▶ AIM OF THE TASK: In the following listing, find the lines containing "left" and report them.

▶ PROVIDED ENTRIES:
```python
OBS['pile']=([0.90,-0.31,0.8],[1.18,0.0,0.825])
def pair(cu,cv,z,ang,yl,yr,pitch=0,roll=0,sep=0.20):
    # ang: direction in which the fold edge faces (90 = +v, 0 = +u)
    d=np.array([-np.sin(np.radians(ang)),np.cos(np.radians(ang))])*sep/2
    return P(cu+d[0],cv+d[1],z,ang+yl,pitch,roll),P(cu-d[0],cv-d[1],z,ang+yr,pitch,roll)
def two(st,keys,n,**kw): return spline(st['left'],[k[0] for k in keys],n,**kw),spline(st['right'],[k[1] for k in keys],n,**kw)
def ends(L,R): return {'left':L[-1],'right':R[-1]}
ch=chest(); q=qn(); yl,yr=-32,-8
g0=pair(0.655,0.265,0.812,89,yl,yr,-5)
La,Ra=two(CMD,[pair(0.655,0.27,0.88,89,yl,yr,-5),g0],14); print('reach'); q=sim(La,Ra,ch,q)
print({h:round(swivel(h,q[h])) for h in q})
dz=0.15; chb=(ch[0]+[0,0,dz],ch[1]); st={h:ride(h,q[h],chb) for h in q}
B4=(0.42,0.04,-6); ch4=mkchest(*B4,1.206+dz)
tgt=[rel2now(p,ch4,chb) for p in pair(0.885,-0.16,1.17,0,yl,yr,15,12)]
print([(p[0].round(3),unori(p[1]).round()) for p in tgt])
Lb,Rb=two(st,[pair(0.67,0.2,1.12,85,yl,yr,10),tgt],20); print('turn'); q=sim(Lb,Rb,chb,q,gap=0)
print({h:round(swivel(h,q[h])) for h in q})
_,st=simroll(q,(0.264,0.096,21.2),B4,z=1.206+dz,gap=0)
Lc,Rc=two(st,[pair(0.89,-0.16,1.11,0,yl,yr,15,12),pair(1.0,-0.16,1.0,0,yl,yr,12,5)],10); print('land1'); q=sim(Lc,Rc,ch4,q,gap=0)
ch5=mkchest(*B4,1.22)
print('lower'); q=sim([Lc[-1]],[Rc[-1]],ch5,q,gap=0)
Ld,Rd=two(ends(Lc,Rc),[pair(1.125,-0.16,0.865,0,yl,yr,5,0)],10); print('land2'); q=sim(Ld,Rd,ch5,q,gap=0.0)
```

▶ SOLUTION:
def two(st,keys,n,**kw): return spline(st['left'],[k[0] for k in keys],n,**kw),spline(st['right'],[k[1] for k in keys],n,**kw)
def ends(L,R): return {'left':L[-1],'right':R[-1]}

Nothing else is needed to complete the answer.